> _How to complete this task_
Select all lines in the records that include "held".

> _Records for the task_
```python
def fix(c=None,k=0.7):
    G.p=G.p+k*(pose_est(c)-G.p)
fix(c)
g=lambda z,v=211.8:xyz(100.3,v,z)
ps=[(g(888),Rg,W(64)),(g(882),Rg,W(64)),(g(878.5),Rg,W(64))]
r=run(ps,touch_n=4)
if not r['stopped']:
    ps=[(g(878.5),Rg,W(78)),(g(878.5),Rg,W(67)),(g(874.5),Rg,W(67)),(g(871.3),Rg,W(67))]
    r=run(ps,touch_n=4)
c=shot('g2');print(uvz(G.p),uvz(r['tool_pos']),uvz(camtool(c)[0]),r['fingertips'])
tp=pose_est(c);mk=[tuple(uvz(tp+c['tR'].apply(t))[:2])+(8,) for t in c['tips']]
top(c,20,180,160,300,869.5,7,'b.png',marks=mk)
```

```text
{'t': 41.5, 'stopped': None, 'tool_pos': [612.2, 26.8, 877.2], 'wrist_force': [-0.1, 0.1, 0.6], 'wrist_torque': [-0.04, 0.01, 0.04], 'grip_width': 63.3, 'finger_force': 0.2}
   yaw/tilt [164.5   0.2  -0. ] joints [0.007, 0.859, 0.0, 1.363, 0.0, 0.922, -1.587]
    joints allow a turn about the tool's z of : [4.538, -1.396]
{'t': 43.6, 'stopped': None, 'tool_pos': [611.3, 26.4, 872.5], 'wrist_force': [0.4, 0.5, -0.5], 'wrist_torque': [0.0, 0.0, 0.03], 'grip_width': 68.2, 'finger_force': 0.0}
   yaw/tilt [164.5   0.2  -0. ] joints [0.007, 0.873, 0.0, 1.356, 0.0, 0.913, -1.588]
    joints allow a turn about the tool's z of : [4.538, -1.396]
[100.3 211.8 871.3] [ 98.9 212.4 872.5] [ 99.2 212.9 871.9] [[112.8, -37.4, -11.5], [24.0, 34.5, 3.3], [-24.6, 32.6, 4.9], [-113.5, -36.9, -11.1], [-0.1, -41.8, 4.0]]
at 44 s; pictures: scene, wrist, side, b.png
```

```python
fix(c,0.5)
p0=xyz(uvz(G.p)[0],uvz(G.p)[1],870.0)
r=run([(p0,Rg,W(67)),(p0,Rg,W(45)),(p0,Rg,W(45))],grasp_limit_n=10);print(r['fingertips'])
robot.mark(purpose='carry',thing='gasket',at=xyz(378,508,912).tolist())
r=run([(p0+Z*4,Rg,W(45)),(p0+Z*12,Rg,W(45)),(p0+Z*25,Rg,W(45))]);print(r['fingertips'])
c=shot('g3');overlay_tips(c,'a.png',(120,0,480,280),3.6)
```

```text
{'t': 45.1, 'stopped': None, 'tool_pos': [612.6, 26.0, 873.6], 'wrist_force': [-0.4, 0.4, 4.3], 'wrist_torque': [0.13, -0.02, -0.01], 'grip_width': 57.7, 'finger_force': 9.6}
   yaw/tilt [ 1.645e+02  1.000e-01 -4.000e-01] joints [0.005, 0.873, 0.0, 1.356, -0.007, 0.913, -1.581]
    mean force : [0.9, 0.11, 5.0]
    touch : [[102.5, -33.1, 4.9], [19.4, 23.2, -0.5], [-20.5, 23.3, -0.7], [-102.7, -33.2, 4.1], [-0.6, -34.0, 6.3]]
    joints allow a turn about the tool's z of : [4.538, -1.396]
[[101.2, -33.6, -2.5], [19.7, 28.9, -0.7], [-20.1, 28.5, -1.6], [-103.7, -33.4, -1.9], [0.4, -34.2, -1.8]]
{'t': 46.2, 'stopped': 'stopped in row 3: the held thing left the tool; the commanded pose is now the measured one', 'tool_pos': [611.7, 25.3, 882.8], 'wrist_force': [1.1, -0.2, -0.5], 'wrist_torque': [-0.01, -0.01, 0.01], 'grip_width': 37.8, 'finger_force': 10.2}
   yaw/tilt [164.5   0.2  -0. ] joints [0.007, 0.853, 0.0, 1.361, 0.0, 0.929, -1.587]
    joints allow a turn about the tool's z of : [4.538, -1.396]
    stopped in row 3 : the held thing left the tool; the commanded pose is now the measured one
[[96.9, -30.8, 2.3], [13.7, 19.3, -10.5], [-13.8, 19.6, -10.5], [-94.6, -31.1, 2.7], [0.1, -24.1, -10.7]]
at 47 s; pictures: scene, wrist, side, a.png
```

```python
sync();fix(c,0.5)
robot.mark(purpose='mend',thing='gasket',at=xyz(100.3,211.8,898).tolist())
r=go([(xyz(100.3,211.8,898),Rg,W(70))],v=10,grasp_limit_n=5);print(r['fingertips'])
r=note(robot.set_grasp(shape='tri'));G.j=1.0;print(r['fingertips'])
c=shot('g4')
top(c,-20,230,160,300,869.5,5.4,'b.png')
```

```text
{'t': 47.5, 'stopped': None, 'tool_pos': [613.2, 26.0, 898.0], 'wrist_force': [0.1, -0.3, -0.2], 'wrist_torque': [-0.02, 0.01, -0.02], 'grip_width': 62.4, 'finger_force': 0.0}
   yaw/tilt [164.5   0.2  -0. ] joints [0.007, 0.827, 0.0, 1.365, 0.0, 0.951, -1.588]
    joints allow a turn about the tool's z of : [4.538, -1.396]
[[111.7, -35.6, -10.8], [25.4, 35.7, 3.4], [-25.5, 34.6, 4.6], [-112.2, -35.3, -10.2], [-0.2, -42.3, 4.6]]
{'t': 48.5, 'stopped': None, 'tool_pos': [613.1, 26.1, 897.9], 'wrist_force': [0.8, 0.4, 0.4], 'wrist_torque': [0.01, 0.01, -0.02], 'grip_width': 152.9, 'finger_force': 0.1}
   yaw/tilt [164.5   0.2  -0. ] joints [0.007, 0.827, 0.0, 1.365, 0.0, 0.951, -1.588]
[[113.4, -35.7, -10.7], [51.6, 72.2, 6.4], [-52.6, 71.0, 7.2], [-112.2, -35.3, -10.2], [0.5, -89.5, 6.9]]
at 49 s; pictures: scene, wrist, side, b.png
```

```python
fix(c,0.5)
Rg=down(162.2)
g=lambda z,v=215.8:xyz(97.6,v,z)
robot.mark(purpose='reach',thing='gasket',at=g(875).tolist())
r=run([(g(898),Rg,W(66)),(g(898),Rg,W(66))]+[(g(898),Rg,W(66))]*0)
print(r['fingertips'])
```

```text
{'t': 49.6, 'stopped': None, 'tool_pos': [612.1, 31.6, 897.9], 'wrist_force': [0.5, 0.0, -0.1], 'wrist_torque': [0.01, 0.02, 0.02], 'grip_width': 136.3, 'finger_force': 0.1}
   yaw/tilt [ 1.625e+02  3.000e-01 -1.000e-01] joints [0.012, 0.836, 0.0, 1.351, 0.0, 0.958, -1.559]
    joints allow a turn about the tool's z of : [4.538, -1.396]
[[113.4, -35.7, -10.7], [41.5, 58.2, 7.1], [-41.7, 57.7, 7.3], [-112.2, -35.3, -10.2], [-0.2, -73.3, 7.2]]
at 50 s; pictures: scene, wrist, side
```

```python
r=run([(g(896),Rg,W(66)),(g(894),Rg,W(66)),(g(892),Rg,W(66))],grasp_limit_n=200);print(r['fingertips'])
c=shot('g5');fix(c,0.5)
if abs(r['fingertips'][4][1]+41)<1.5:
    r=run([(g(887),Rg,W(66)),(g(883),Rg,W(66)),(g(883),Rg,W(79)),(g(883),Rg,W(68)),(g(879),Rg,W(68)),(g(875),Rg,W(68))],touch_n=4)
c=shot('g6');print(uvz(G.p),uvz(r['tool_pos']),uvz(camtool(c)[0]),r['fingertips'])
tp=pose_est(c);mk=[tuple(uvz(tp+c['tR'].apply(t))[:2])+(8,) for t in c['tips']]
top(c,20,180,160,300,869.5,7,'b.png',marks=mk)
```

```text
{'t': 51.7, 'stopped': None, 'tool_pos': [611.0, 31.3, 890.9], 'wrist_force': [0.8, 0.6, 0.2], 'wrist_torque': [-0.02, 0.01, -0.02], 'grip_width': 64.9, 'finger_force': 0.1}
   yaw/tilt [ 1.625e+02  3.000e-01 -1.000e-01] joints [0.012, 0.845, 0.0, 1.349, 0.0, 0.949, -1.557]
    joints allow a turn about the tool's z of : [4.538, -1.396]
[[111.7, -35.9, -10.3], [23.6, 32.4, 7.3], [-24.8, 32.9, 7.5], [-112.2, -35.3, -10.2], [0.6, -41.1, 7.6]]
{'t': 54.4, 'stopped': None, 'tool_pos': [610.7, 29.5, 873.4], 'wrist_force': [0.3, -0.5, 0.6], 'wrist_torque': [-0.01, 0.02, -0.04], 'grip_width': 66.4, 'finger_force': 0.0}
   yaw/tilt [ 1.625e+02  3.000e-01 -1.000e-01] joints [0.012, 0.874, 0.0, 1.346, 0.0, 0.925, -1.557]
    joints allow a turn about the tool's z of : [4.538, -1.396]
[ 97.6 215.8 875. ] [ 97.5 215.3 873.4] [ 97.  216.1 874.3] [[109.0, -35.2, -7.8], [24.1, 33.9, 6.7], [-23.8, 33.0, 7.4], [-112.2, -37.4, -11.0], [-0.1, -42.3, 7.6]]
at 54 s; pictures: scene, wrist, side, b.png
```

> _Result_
{'t': 46.2, 'stopped': 'stopped in row 3: the held thing left the tool; the commanded pose is now the measured one', 'tool_pos': [611.7, 25.3, 882.8], 'wrist_force': [1.1, -0.2, -0.5], 'wrist_torque': [-0.01, -0.01, 0.01], 'grip_width': 37.8, 'finger_force': 10.2}
    stopped in row 3 : the held thing left the tool; the commanded pose is now the measured one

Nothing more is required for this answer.